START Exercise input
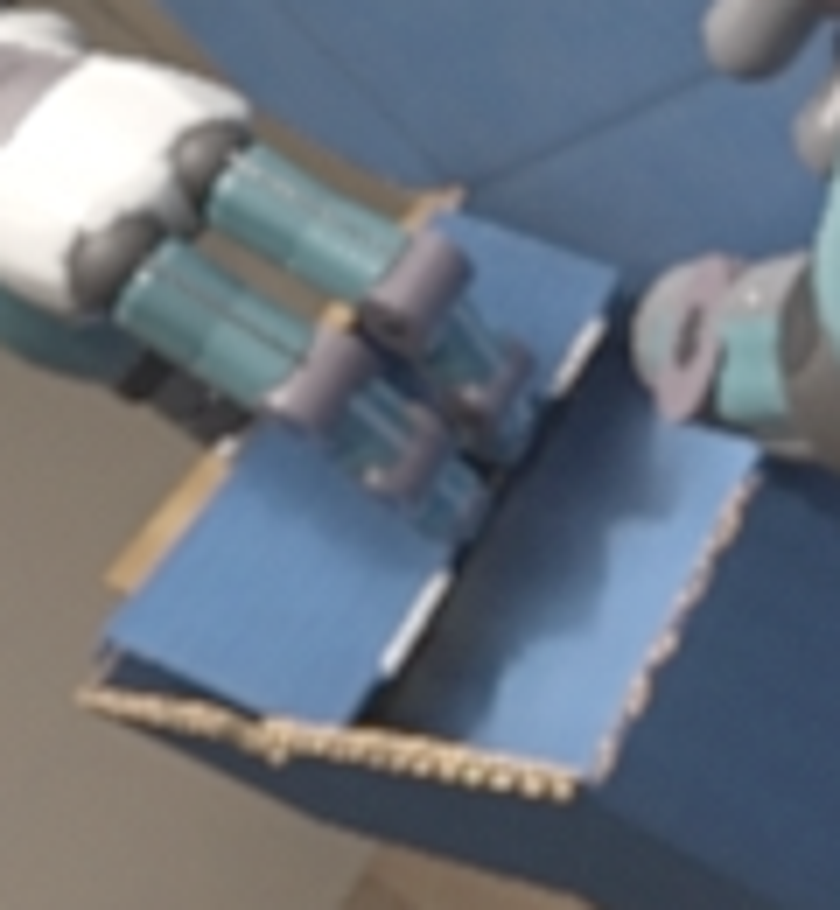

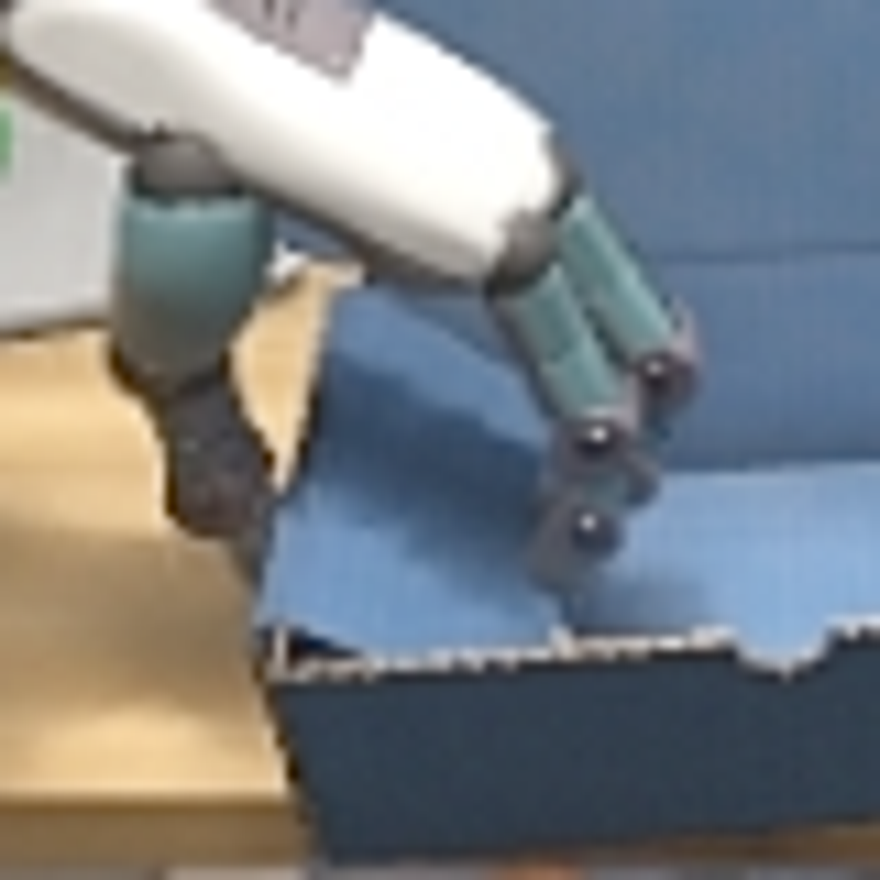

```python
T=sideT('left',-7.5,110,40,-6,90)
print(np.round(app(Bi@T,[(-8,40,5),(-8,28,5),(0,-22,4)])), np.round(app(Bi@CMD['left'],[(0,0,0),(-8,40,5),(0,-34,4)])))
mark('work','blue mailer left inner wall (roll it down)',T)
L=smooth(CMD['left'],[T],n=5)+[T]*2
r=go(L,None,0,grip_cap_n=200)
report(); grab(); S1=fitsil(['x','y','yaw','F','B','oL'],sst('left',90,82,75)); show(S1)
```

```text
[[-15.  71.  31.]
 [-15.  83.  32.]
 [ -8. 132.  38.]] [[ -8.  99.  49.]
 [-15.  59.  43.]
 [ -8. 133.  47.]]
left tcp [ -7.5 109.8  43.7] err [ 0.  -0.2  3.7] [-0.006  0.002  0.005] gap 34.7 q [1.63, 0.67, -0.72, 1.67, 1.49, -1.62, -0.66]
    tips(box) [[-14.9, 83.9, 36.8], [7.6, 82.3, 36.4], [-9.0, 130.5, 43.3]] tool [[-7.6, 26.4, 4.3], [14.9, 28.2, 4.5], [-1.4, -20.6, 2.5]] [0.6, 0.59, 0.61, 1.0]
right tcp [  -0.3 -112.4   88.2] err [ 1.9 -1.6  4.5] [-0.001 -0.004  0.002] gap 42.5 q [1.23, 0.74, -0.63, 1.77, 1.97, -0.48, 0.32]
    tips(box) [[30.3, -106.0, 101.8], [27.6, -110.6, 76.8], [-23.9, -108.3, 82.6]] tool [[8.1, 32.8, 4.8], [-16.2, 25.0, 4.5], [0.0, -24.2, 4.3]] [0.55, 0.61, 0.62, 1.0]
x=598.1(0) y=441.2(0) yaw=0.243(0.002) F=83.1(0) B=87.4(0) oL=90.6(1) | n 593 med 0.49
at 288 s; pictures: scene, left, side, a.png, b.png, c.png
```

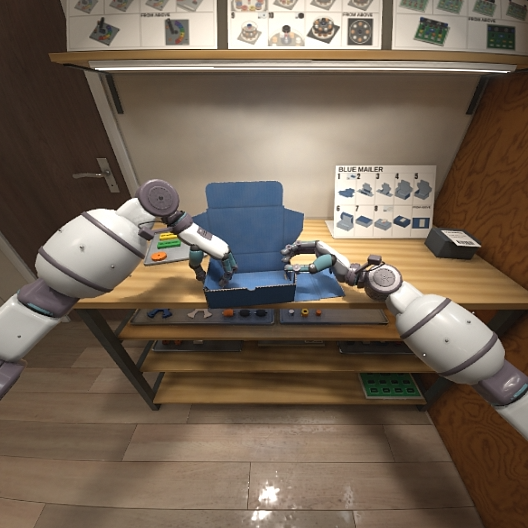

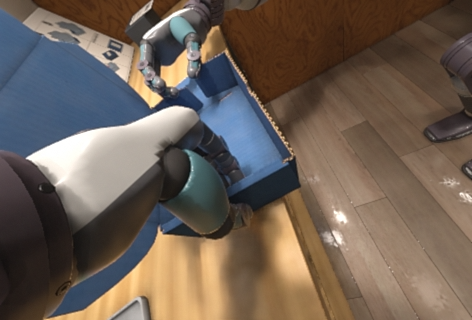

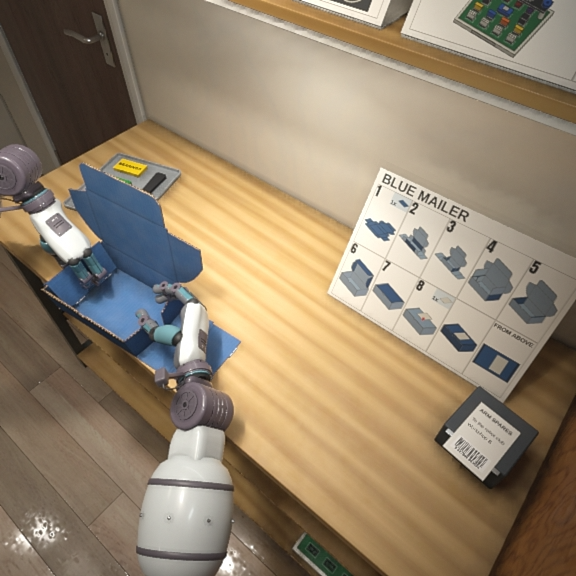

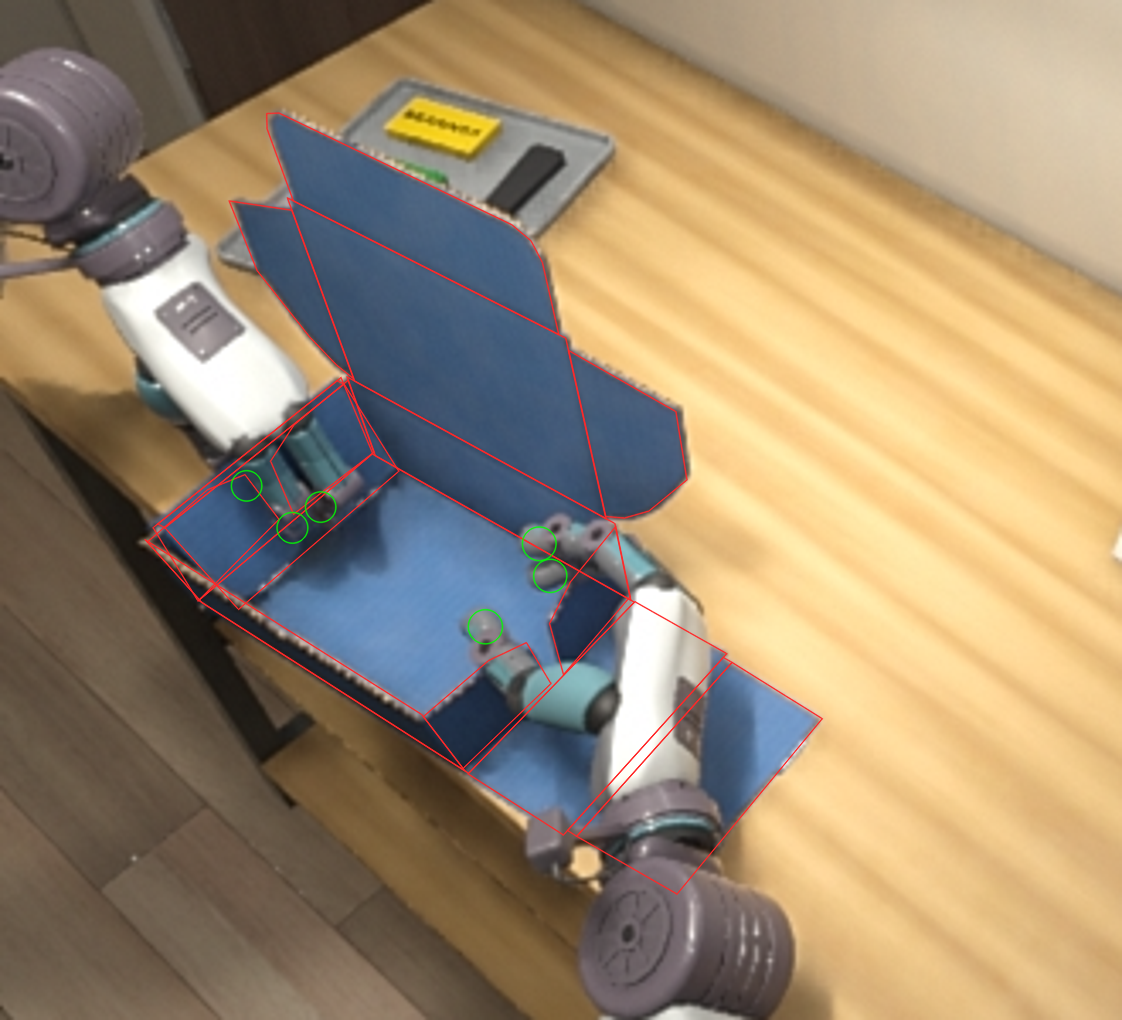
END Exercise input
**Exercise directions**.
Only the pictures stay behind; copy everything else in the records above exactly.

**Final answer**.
```python
T=sideT('left',-7.5,110,40,-6,90)
print(np.round(app(Bi@T,[(-8,40,5),(-8,28,5),(0,-22,4)])), np.round(app(Bi@CMD['left'],[(0,0,0),(-8,40,5),(0,-34,4)])))
mark('work','blue mailer left inner wall (roll it down)',T)
L=smooth(CMD['left'],[T],n=5)+[T]*2
r=go(L,None,0,grip_cap_n=200)
report(); grab(); S1=fitsil(['x','y','yaw','F','B','oL'],sst('left',90,82,75)); show(S1)
```

```text
[[-15.  71.  31.]
 [-15.  83.  32.]
 [ -8. 132.  38.]] [[ -8.  99.  49.]
 [-15.  59.  43.]
 [ -8. 133.  47.]]
left tcp [ -7.5 109.8  43.7] err [ 0.  -0.2  3.7] [-0.006  0.002  0.005] gap 34.7 q [1.63, 0.67, -0.72, 1.67, 1.49, -1.62, -0.66]
    tips(box) [[-14.9, 83.9, 36.8], [7.6, 82.3, 36.4], [-9.0, 130.5, 43.3]] tool [[-7.6, 26.4, 4.3], [14.9, 28.2, 4.5], [-1.4, -20.6, 2.5]] [0.6, 0.59, 0.61, 1.0]
right tcp [  -0.3 -112.4   88.2] err [ 1.9 -1.6  4.5] [-0.001 -0.004  0.002] gap 42.5 q [1.23, 0.74, -0.63, 1.77, 1.97, -0.48, 0.32]
    tips(box) [[30.3, -106.0, 101.8], [27.6, -110.6, 76.8], [-23.9, -108.3, 82.6]] tool [[8.1, 32.8, 4.8], [-16.2, 25.0, 4.5], [0.0, -24.2, 4.3]] [0.55, 0.61, 0.62, 1.0]
x=598.1(0) y=441.2(0) yaw=0.243(0.002) F=83.1(0) B=87.4(0) oL=90.6(1) | n 593 med 0.49
at 288 s; pictures: scene, left, side, a.png, b.png, c.png
```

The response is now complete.